Из этого следует вывод: существующие сегодня формы гражданского общества обусловлены не столько способностью либо неспособностью граждан к самоорганизации, сколько готовностью либо неготовностью граждан брать на себя властные полномочия, и соответственно, разделять ответственность, а также, что особенно важно, делегировать свою свободу кому-то, кроме государства. Что, впрочем, не удивительно. Известный в отечественной литературе пример самоорганизации как формы гражданского общества — Домком (кондоминиум) под предводительством Швондера из известной пьесы М. Булгакова оставляет не лучшее впечатление.
И третий основополагающий признак, определяющий принадлежность той или иной ассоциации к гражданскому обществу, — это возможность свободного и рационального выбора различных ассоциаций, созданных по инициативе граждан. Важным свойством гражданского общества является то, что граждане объединяются в гражданские ассоциации на основе свободного и рационального выбора. Дело в том, что всевозможные ассоциации традиционного типа существовали во всех обществах всю историю человечества. Например: они объединялись по этническому, религиозному, племенному, сословному и другим критериям. Членство в подобных ассоциациях не было свободным и рационально осмысленным, а принималось как естественная, «природная» обязанность и право, что бы ни лежало в основе подобного объединения: традиция или некое «природное» свойство. Английский антрополог и социолог Э. Геллнер, возражая против отождествления различных форм «первичной солидарности» с элементами гражданского общества, полагал, что факт независимости традиционных и «квазитрадиционных» ассоциаций от государства не может быть основанием для причисления последних к гражданскому обществу, ибо они защищают интересы своих членов ценой индивидуальной свободы, приносимой в жертву общине [58, с. 48]. Поэтому можно сказать, что гражданское общество и гражданские ассоциации возникают с появлением рационального мышления и рационального индивида как базовой единицы общества, т. е. только в Новое время.
В рамках подобного подхода, осмысливая современную ситуацию с гражданским обществом на Западе, можно констатировать существенные изменения в данном феномене.

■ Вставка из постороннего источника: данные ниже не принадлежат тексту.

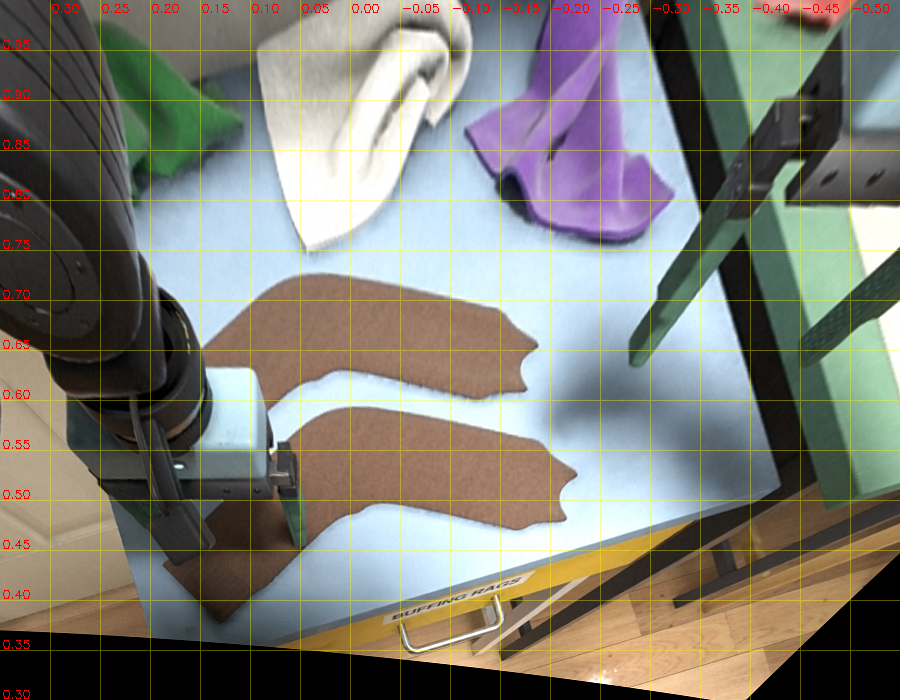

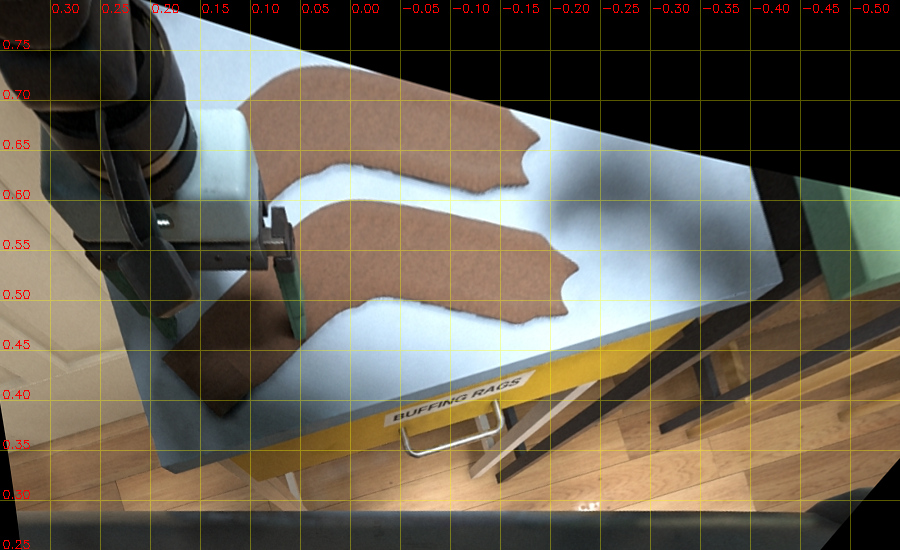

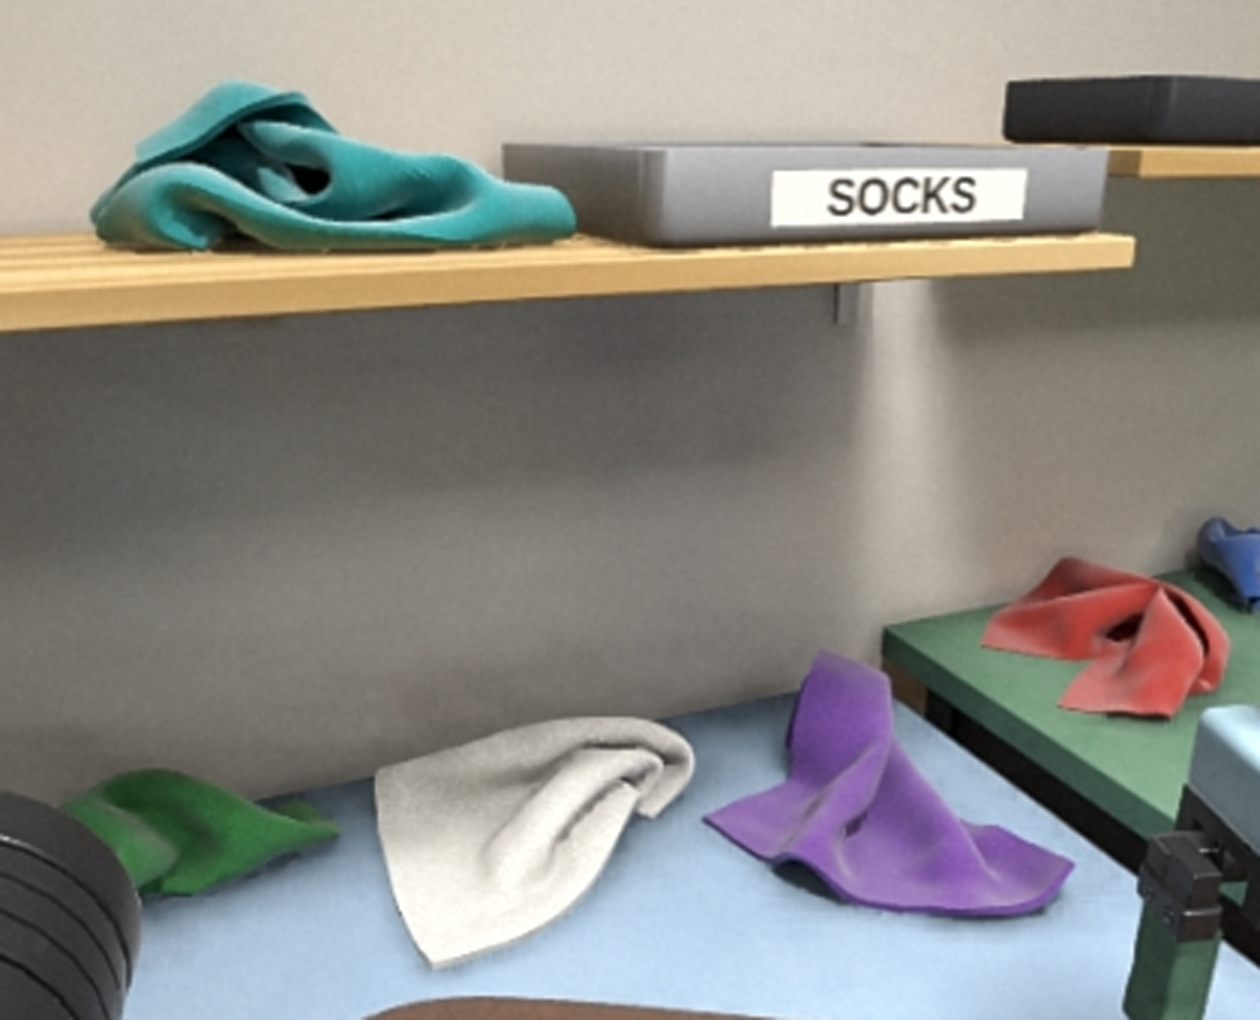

Эпоха постмодерна вызвала к жизни большое количество различных гражданских ассоциаций, не имевших аналогов в индустриальную эпоху. Свободное и рационально осмысленное членство в той или иной ассоциации уступило место естественным, традиционным, по существу иррациональным мотивам вступления в нее. На смену партиям, профсоюзам и другим гражданским организациям пришли сообщества сексуальных девиантов, легальные сообщества этнических меньшинств, субмолодежные, религиозно-сектантские и т. п. ассоциации, места которым не было в эпоху абсолютного могущества национальных государств. Основания для членства в подобных ассоциациях лежат вне свободного и рационального выбора. Сексуальные меньшинства идентифицируют свои особенности с врожденными качествами, этничность также выглядит как характеристика, независимая от свободной воли человека. Таким образом, основания для членства в подобных ассоциациях не являются результатом свободного и рационального выбора. Более того, трудно не заметить по последним событиям во Франции, России, США и других странах склонности подобных сообществ к тоталитарности, пренебрежительному отношению к закону, к закрытости от посторонних мира меньшинств. Как следствие меньшинства, в первую очередь этнические, являются питательной средой для возникновения криминальных, асоциальных сообществ.
Подобные ассоциации с полным правом можно определить как «квазитрадиционные» и вслед за Геллнером с полной уверенностью отказать им в праве определяться в качестве элементов структуры гражданского общества. Принимая во внимание, что вес подобных сообществ растет, а формы, методы деятельности и принципы их организации экспортируются в привычные для нас гражданские ассоциации, учитывая также, что многие классические гражданские организации вроде профсоюзов и политических партий теряют в современном мире свою значимость либо меняют внутреннюю сущность, можно признать, что институциональный кризис гражданского общества на Западе налицо. Скорее сейчас можно говорить о «симуляции» институтов гражданского общества [105].
В этом плане сложный и дискуссионный вопрос, насколько местное самоуправление можно признавать институтом гражданского общества, разрешается на основе предложенных критериев определения гражданского общества. Во-первых, индивидуум не в состоянии свободно и рационально вступить или выйти из определенной общности, организованной структурами местного самоуправления. Конечно, теоретически можно поменять место проживания, но на практике такая возможность нереальна для подавляющего большинства людей. Во-вторых, структуры местного самоуправления, его формы и сам институт императивно определены конституцией и иными законодательными актами и не являются продуктом самодеятельности граждан.